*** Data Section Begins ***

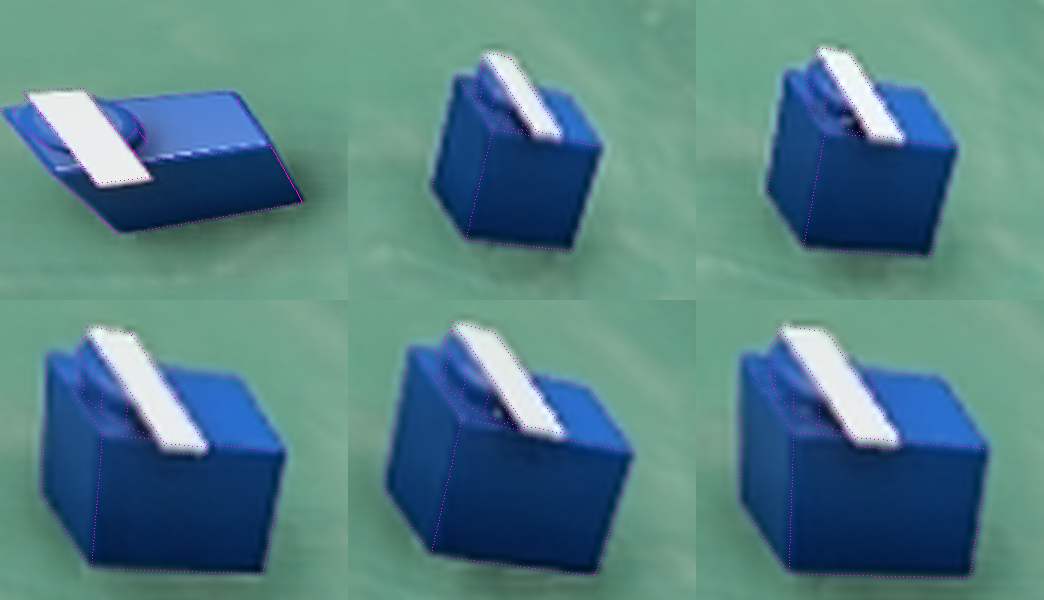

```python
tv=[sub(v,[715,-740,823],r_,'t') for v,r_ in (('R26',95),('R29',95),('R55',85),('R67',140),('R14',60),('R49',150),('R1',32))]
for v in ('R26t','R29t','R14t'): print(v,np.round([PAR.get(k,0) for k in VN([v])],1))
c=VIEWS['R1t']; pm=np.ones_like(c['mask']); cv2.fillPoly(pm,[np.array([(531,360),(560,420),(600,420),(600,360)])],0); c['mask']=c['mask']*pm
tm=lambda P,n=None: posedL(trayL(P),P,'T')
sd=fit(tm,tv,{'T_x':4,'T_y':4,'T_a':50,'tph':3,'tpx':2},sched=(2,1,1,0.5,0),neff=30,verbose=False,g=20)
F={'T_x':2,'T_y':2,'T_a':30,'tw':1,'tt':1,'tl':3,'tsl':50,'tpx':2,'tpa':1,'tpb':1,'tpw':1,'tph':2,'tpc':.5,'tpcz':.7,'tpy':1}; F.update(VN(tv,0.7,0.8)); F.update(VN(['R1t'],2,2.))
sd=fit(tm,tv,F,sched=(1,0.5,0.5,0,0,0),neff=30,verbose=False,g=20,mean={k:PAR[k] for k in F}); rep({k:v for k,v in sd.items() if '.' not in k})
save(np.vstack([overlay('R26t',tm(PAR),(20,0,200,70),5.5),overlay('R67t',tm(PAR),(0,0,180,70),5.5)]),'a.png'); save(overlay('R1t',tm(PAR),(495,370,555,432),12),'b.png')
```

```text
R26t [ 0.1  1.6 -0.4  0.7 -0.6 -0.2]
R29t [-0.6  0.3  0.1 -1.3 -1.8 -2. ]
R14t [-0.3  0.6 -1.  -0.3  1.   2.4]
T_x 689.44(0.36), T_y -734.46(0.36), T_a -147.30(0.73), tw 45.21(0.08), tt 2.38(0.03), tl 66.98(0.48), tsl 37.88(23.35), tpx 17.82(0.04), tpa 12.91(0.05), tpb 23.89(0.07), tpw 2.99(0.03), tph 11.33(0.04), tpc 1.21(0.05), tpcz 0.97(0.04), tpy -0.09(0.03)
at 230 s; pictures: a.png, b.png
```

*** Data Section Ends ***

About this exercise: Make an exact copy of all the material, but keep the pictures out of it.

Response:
```python
tv=[sub(v,[715,-740,823],r_,'t') for v,r_ in (('R26',95),('R29',95),('R55',85),('R67',140),('R14',60),('R49',150),('R1',32))]
for v in ('R26t','R29t','R14t'): print(v,np.round([PAR.get(k,0) for k in VN([v])],1))
c=VIEWS['R1t']; pm=np.ones_like(c['mask']); cv2.fillPoly(pm,[np.array([(531,360),(560,420),(600,420),(600,360)])],0); c['mask']=c['mask']*pm
tm=lambda P,n=None: posedL(trayL(P),P,'T')
sd=fit(tm,tv,{'T_x':4,'T_y':4,'T_a':50,'tph':3,'tpx':2},sched=(2,1,1,0.5,0),neff=30,verbose=False,g=20)
F={'T_x':2,'T_y':2,'T_a':30,'tw':1,'tt':1,'tl':3,'tsl':50,'tpx':2,'tpa':1,'tpb':1,'tpw':1,'tph':2,'tpc':.5,'tpcz':.7,'tpy':1}; F.update(VN(tv,0.7,0.8)); F.update(VN(['R1t'],2,2.))
sd=fit(tm,tv,F,sched=(1,0.5,0.5,0,0,0),neff=30,verbose=False,g=20,mean={k:PAR[k] for k in F}); rep({k:v for k,v in sd.items() if '.' not in k})
save(np.vstack([overlay('R26t',tm(PAR),(20,0,200,70),5.5),overlay('R67t',tm(PAR),(0,0,180,70),5.5)]),'a.png'); save(overlay('R1t',tm(PAR),(495,370,555,432),12),'b.png')
```

```text
R26t [ 0.1  1.6 -0.4  0.7 -0.6 -0.2]
R29t [-0.6  0.3  0.1 -1.3 -1.8 -2. ]
R14t [-0.3  0.6 -1.  -0.3  1.   2.4]
T_x 689.44(0.36), T_y -734.46(0.36), T_a -147.30(0.73), tw 45.21(0.08), tt 2.38(0.03), tl 66.98(0.48), tsl 37.88(23.35), tpx 17.82(0.04), tpa 12.91(0.05), tpb 23.89(0.07), tpw 2.99(0.03), tph 11.33(0.04), tpc 1.21(0.05), tpcz 0.97(0.04), tpy -0.09(0.03)
at 230 s; pictures: a.png, b.png
```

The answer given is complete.